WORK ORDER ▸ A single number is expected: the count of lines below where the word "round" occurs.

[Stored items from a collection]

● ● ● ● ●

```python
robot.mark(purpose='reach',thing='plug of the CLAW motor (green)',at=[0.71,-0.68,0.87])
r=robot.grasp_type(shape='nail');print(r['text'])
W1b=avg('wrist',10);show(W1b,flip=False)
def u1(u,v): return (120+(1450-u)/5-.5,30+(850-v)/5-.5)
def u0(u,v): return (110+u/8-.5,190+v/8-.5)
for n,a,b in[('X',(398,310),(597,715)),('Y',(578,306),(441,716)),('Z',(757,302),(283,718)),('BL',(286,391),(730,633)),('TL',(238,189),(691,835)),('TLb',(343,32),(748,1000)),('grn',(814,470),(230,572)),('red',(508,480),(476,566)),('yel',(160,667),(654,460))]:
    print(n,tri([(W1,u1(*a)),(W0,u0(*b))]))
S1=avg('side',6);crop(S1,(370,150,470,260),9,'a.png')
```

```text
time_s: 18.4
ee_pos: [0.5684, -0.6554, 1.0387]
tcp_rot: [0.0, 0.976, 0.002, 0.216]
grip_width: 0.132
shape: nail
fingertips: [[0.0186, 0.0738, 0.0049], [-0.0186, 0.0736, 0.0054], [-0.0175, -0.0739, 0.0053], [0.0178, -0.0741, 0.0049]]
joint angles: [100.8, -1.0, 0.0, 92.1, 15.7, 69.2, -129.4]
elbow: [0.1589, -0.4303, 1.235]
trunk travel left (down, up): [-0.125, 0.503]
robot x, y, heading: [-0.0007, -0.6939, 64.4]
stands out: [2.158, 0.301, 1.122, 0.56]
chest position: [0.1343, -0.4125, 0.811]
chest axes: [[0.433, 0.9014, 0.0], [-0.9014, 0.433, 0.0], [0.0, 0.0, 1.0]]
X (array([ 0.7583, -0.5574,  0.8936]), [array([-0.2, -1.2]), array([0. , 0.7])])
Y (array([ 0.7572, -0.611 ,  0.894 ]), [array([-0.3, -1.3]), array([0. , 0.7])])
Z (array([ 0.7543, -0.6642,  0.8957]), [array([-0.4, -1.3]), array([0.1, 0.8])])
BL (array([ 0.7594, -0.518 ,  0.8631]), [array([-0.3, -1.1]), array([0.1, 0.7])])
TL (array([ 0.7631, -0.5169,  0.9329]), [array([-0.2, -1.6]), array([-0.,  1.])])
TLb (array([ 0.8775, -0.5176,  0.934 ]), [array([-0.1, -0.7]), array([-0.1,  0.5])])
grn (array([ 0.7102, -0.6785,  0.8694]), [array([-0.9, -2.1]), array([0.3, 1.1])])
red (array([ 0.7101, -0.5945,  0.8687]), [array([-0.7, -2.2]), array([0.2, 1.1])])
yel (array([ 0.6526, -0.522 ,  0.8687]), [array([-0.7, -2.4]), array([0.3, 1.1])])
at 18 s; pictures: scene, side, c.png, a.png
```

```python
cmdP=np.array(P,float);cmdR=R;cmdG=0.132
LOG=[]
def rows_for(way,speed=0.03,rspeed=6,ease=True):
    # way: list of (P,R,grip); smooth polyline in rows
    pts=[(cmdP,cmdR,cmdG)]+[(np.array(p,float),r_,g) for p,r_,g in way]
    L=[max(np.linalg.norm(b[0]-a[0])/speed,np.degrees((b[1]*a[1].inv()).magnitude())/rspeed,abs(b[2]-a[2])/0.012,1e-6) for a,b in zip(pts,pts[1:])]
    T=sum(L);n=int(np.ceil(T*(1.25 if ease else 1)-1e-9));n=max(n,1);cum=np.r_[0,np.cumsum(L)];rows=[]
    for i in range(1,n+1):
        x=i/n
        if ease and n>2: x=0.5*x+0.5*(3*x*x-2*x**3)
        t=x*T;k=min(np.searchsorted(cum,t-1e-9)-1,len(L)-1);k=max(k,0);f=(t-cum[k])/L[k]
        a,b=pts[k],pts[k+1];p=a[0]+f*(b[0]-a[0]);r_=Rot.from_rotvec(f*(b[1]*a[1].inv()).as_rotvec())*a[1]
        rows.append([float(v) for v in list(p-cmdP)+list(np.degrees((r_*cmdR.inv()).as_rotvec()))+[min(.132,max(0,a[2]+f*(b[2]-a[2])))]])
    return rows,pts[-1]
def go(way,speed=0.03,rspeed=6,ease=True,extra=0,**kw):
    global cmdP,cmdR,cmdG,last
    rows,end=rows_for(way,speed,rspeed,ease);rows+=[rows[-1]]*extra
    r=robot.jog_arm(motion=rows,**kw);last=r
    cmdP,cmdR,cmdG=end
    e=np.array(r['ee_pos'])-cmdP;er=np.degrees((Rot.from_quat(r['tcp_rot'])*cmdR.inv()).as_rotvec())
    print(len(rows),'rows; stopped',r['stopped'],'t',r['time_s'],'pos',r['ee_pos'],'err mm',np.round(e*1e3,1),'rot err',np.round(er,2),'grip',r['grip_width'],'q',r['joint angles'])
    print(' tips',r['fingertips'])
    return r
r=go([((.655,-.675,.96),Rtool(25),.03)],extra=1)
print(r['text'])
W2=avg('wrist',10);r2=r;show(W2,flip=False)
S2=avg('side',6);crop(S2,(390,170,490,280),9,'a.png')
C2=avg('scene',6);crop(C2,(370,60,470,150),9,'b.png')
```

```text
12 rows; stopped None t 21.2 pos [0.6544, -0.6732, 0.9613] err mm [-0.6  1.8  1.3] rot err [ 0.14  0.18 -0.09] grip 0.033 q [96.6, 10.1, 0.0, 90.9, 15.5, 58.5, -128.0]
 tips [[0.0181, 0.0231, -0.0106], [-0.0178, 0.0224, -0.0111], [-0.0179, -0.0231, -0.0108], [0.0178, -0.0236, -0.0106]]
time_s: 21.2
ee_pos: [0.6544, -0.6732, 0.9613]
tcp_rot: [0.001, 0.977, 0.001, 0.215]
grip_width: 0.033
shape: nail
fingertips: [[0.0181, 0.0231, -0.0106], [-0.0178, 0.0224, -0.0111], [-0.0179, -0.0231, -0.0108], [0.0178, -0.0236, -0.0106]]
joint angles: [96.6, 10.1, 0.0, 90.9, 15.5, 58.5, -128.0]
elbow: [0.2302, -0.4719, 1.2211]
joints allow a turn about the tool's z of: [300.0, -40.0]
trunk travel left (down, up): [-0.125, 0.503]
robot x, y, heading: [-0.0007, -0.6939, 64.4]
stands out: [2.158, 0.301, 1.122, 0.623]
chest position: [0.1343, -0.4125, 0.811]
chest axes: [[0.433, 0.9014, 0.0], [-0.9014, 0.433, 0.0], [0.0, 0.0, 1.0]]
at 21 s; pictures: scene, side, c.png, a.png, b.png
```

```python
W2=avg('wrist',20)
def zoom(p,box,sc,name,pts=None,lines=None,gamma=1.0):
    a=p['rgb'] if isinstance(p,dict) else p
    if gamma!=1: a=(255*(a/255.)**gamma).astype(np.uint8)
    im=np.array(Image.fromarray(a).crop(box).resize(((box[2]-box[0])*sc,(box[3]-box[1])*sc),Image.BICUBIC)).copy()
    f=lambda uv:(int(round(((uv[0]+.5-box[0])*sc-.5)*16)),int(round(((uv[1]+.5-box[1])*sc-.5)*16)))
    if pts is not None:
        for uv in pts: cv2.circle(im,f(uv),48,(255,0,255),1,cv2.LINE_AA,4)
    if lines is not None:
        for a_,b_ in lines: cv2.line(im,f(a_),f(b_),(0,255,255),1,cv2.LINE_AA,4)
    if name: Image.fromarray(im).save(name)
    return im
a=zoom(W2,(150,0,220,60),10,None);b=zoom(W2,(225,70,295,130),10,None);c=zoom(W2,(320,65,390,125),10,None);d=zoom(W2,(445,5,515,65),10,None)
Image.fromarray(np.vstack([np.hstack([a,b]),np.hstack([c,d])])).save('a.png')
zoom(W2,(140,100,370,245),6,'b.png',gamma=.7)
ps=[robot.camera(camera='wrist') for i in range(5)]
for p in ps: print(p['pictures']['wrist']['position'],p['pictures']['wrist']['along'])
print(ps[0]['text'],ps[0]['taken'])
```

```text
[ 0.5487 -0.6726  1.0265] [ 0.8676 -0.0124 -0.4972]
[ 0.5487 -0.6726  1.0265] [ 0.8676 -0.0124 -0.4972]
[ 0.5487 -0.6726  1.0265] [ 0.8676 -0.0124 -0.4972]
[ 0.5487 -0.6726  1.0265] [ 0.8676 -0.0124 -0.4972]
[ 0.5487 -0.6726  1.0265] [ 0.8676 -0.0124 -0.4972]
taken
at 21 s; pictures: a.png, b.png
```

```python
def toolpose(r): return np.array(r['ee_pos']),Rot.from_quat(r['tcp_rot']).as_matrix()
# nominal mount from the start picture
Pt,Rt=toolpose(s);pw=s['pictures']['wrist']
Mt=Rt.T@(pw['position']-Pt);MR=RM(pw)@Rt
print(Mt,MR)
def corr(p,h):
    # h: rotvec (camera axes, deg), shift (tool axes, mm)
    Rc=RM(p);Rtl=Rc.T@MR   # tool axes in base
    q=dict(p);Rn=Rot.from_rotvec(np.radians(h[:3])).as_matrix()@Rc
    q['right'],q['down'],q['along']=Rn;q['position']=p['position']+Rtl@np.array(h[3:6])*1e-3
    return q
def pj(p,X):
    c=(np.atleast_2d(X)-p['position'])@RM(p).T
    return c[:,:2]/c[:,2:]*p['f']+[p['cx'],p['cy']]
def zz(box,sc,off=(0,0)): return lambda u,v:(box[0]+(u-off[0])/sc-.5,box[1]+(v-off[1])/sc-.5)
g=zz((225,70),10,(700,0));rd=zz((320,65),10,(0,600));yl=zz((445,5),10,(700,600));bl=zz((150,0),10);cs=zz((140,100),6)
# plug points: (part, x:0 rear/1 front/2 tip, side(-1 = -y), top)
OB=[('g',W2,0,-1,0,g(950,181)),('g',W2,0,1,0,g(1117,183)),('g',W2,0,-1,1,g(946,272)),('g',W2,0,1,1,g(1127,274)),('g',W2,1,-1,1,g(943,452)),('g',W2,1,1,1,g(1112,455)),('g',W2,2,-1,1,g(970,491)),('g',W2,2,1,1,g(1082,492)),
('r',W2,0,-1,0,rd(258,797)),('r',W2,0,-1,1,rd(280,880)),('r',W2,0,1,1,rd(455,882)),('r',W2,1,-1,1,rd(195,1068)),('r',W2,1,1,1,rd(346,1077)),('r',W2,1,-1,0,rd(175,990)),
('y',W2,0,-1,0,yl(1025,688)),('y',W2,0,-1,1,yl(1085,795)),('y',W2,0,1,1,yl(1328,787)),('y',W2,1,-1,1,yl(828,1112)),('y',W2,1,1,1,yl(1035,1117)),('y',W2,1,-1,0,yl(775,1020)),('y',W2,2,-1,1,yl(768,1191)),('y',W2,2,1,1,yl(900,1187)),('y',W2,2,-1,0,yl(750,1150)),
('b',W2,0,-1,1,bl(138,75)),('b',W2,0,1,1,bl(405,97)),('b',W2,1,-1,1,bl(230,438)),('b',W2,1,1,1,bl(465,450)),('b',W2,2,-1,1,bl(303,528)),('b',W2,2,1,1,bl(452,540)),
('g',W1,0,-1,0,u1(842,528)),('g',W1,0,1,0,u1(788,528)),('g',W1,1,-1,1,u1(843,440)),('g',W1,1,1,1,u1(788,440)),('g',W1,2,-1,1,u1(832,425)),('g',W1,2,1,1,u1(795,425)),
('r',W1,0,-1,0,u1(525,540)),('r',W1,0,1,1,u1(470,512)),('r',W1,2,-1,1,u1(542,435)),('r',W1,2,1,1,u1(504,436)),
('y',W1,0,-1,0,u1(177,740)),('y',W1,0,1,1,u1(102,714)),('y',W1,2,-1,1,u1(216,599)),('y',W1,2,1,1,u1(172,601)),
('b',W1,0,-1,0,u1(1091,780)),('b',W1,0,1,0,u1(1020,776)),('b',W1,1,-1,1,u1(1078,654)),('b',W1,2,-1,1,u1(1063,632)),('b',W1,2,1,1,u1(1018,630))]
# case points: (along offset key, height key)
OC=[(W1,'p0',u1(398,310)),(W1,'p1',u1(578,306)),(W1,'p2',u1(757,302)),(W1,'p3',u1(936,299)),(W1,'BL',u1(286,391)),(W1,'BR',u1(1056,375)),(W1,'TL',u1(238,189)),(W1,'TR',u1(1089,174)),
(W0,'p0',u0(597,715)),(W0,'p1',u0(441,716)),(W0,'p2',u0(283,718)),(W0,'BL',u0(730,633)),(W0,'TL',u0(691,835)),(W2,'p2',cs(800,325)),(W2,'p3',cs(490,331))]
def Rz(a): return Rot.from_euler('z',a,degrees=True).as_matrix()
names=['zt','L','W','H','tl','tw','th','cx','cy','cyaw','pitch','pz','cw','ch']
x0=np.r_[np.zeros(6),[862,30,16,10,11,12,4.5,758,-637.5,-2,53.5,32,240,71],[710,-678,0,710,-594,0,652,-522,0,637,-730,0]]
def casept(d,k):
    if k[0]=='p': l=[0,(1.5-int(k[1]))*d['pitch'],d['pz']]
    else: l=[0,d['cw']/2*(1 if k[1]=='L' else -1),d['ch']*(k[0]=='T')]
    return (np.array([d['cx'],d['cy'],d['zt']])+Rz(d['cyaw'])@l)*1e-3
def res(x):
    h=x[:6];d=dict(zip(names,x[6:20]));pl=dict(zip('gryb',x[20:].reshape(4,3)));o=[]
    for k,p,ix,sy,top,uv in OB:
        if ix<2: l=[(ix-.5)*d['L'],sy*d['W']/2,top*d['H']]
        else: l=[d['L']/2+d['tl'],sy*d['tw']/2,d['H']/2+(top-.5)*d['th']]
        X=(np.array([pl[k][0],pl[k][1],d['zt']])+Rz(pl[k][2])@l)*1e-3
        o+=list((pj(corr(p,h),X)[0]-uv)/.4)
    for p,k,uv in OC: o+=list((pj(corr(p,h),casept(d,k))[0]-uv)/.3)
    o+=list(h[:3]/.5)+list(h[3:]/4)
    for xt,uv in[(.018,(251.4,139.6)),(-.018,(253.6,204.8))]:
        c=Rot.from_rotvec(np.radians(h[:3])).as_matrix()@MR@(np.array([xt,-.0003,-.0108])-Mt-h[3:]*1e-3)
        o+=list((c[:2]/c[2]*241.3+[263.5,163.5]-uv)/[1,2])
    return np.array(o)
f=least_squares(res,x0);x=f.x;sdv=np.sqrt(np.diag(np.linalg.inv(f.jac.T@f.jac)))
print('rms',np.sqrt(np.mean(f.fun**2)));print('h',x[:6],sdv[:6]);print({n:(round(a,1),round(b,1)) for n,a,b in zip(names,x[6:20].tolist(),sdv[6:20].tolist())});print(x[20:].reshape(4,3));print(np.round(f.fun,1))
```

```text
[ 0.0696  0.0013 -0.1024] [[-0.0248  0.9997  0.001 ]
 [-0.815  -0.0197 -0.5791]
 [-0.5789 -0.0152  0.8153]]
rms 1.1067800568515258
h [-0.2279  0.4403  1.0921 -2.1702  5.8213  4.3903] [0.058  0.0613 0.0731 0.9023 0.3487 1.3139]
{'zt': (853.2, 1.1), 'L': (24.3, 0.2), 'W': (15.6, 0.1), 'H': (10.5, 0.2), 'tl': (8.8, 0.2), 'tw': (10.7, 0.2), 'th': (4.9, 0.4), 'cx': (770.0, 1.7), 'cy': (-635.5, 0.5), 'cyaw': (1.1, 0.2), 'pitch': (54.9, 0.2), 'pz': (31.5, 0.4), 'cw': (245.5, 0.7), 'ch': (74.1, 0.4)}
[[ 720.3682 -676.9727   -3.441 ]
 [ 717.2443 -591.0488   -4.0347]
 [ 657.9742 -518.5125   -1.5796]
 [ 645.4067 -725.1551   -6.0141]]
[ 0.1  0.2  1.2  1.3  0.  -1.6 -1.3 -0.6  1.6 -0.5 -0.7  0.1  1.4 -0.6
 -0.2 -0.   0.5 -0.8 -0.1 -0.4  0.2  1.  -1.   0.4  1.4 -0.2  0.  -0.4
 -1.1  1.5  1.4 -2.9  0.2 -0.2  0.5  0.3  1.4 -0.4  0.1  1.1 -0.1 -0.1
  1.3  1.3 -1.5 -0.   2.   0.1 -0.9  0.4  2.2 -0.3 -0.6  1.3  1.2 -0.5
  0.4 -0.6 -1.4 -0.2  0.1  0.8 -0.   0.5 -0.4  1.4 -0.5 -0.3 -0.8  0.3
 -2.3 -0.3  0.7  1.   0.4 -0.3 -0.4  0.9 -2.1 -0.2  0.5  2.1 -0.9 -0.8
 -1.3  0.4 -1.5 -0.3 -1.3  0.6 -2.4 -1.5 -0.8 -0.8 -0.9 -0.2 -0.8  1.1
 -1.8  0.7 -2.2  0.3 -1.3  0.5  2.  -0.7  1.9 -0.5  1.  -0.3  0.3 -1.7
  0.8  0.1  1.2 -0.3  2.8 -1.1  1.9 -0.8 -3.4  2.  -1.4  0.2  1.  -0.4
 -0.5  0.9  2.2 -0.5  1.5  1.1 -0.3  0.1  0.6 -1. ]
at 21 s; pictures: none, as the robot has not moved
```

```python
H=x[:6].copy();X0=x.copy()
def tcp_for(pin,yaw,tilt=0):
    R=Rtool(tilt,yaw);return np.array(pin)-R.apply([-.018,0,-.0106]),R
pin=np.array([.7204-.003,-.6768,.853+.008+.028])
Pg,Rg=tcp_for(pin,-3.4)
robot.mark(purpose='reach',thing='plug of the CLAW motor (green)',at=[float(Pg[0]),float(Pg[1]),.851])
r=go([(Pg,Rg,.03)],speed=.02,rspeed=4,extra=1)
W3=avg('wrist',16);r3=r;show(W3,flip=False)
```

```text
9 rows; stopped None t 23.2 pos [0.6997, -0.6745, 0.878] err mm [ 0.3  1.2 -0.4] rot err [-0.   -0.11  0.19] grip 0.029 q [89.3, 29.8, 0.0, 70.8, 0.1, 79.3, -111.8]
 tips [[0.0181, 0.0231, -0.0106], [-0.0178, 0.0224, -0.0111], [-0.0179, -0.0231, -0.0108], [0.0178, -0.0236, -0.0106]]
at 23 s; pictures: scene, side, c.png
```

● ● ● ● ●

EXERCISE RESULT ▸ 3